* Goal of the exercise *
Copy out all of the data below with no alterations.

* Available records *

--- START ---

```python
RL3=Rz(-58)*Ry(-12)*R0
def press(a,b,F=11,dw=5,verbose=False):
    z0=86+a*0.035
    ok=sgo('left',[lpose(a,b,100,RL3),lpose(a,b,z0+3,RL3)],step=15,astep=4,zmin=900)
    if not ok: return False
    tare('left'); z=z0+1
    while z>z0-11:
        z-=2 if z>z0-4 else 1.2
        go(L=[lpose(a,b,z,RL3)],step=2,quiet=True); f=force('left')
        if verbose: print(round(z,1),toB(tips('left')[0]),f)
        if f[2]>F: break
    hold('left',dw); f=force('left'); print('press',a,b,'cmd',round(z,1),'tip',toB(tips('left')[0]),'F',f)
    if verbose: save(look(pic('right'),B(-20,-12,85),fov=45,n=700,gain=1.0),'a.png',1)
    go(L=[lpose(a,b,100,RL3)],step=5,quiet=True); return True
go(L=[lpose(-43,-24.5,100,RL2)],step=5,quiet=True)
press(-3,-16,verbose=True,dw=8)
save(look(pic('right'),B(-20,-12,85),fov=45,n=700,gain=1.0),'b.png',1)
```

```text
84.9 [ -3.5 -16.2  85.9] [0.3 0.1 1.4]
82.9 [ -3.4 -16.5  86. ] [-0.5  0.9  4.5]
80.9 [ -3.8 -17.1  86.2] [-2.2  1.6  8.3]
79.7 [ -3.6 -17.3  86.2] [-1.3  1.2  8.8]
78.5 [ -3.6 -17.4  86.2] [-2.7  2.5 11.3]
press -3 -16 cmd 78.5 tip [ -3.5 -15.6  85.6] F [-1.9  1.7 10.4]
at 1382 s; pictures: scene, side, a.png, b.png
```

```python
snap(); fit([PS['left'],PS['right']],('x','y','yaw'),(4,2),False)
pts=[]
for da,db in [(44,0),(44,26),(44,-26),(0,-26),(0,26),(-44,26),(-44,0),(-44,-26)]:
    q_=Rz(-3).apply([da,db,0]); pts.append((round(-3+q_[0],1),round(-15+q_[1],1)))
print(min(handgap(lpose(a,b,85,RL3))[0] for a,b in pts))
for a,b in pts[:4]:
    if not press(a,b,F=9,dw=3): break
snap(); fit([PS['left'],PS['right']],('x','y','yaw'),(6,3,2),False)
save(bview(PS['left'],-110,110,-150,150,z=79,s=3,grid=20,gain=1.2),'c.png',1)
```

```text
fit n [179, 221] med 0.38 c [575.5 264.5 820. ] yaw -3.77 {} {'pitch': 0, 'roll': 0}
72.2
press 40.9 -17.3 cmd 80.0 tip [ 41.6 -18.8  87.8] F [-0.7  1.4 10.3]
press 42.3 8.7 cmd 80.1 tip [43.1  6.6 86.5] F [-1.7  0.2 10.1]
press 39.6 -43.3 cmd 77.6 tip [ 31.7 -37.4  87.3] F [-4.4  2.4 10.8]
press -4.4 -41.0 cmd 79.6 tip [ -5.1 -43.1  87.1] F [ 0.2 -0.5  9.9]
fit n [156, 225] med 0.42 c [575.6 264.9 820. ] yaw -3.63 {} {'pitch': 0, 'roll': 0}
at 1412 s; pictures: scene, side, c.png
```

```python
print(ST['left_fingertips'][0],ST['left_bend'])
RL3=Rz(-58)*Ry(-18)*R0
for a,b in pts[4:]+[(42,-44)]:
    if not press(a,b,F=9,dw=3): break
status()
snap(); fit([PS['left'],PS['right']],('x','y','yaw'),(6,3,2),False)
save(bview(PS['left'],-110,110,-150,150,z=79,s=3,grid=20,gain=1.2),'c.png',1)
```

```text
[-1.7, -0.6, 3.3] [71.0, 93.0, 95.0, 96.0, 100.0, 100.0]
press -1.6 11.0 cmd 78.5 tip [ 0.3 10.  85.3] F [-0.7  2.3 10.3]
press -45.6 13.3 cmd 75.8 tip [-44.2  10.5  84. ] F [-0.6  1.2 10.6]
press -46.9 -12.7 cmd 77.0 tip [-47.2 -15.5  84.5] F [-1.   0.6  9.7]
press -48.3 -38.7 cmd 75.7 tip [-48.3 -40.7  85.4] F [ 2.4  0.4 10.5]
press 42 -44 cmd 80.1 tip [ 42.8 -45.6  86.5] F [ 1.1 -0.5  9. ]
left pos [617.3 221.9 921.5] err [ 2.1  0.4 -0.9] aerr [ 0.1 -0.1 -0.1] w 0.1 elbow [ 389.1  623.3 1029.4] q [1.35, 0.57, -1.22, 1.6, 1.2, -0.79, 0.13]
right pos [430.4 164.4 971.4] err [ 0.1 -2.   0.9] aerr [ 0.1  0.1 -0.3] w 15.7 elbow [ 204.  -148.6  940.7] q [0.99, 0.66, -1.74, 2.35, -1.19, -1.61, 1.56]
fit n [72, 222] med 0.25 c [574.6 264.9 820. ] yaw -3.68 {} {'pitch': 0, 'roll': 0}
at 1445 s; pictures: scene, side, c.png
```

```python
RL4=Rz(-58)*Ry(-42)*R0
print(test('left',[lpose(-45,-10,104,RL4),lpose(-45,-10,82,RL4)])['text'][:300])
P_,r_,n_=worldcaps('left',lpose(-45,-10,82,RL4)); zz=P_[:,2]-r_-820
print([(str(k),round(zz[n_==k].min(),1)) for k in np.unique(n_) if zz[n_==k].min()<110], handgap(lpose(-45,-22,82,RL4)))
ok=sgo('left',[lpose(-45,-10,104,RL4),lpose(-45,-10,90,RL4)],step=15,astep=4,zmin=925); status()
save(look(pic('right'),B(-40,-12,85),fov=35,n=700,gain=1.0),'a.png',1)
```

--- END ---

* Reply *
```python
RL3=Rz(-58)*Ry(-12)*R0
def press(a,b,F=11,dw=5,verbose=False):
    z0=86+a*0.035
    ok=sgo('left',[lpose(a,b,100,RL3),lpose(a,b,z0+3,RL3)],step=15,astep=4,zmin=900)
    if not ok: return False
    tare('left'); z=z0+1
    while z>z0-11:
        z-=2 if z>z0-4 else 1.2
        go(L=[lpose(a,b,z,RL3)],step=2,quiet=True); f=force('left')
        if verbose: print(round(z,1),toB(tips('left')[0]),f)
        if f[2]>F: break
    hold('left',dw); f=force('left'); print('press',a,b,'cmd',round(z,1),'tip',toB(tips('left')[0]),'F',f)
    if verbose: save(look(pic('right'),B(-20,-12,85),fov=45,n=700,gain=1.0),'a.png',1)
    go(L=[lpose(a,b,100,RL3)],step=5,quiet=True); return True
go(L=[lpose(-43,-24.5,100,RL2)],step=5,quiet=True)
press(-3,-16,verbose=True,dw=8)
save(look(pic('right'),B(-20,-12,85),fov=45,n=700,gain=1.0),'b.png',1)
```

```text
84.9 [ -3.5 -16.2  85.9] [0.3 0.1 1.4]
82.9 [ -3.4 -16.5  86. ] [-0.5  0.9  4.5]
80.9 [ -3.8 -17.1  86.2] [-2.2  1.6  8.3]
79.7 [ -3.6 -17.3  86.2] [-1.3  1.2  8.8]
78.5 [ -3.6 -17.4  86.2] [-2.7  2.5 11.3]
press -3 -16 cmd 78.5 tip [ -3.5 -15.6  85.6] F [-1.9  1.7 10.4]
at 1382 s; pictures: scene, side, a.png, b.png
```

```python
snap(); fit([PS['left'],PS['right']],('x','y','yaw'),(4,2),False)
pts=[]
for da,db in [(44,0),(44,26),(44,-26),(0,-26),(0,26),(-44,26),(-44,0),(-44,-26)]:
    q_=Rz(-3).apply([da,db,0]); pts.append((round(-3+q_[0],1),round(-15+q_[1],1)))
print(min(handgap(lpose(a,b,85,RL3))[0] for a,b in pts))
for a,b in pts[:4]:
    if not press(a,b,F=9,dw=3): break
snap(); fit([PS['left'],PS['right']],('x','y','yaw'),(6,3,2),False)
save(bview(PS['left'],-110,110,-150,150,z=79,s=3,grid=20,gain=1.2),'c.png',1)
```

```text
fit n [179, 221] med 0.38 c [575.5 264.5 820. ] yaw -3.77 {} {'pitch': 0, 'roll': 0}
72.2
press 40.9 -17.3 cmd 80.0 tip [ 41.6 -18.8  87.8] F [-0.7  1.4 10.3]
press 42.3 8.7 cmd 80.1 tip [43.1  6.6 86.5] F [-1.7  0.2 10.1]
press 39.6 -43.3 cmd 77.6 tip [ 31.7 -37.4  87.3] F [-4.4  2.4 10.8]
press -4.4 -41.0 cmd 79.6 tip [ -5.1 -43.1  87.1] F [ 0.2 -0.5  9.9]
fit n [156, 225] med 0.42 c [575.6 264.9 820. ] yaw -3.63 {} {'pitch': 0, 'roll': 0}
at 1412 s; pictures: scene, side, c.png
```

```python
print(ST['left_fingertips'][0],ST['left_bend'])
RL3=Rz(-58)*Ry(-18)*R0
for a,b in pts[4:]+[(42,-44)]:
    if not press(a,b,F=9,dw=3): break
status()
snap(); fit([PS['left'],PS['right']],('x','y','yaw'),(6,3,2),False)
save(bview(PS['left'],-110,110,-150,150,z=79,s=3,grid=20,gain=1.2),'c.png',1)
```

```text
[-1.7, -0.6, 3.3] [71.0, 93.0, 95.0, 96.0, 100.0, 100.0]
press -1.6 11.0 cmd 78.5 tip [ 0.3 10.  85.3] F [-0.7  2.3 10.3]
press -45.6 13.3 cmd 75.8 tip [-44.2  10.5  84. ] F [-0.6  1.2 10.6]
press -46.9 -12.7 cmd 77.0 tip [-47.2 -15.5  84.5] F [-1.   0.6  9.7]
press -48.3 -38.7 cmd 75.7 tip [-48.3 -40.7  85.4] F [ 2.4  0.4 10.5]
press 42 -44 cmd 80.1 tip [ 42.8 -45.6  86.5] F [ 1.1 -0.5  9. ]
left pos [617.3 221.9 921.5] err [ 2.1  0.4 -0.9] aerr [ 0.1 -0.1 -0.1] w 0.1 elbow [ 389.1  623.3 1029.4] q [1.35, 0.57, -1.22, 1.6, 1.2, -0.79, 0.13]
right pos [430.4 164.4 971.4] err [ 0.1 -2.   0.9] aerr [ 0.1  0.1 -0.3] w 15.7 elbow [ 204.  -148.6  940.7] q [0.99, 0.66, -1.74, 2.35, -1.19, -1.61, 1.56]
fit n [72, 222] med 0.25 c [574.6 264.9 820. ] yaw -3.68 {} {'pitch': 0, 'roll': 0}
at 1445 s; pictures: scene, side, c.png
```

```python
RL4=Rz(-58)*Ry(-42)*R0
print(test('left',[lpose(-45,-10,104,RL4),lpose(-45,-10,82,RL4)])['text'][:300])
P_,r_,n_=worldcaps('left',lpose(-45,-10,82,RL4)); zz=P_[:,2]-r_-820
print([(str(k),round(zz[n_==k].min(),1)) for k in np.unique(n_) if zz[n_==k].min()<110], handgap(lpose(-45,-22,82,RL4)))
ok=sgo('left',[lpose(-45,-10,104,RL4),lpose(-45,-10,90,RL4)],step=15,astep=4,zmin=925); status()
save(look(pic('right'),B(-40,-12,85),fov=35,n=700,gain=1.0),'a.png',1)
```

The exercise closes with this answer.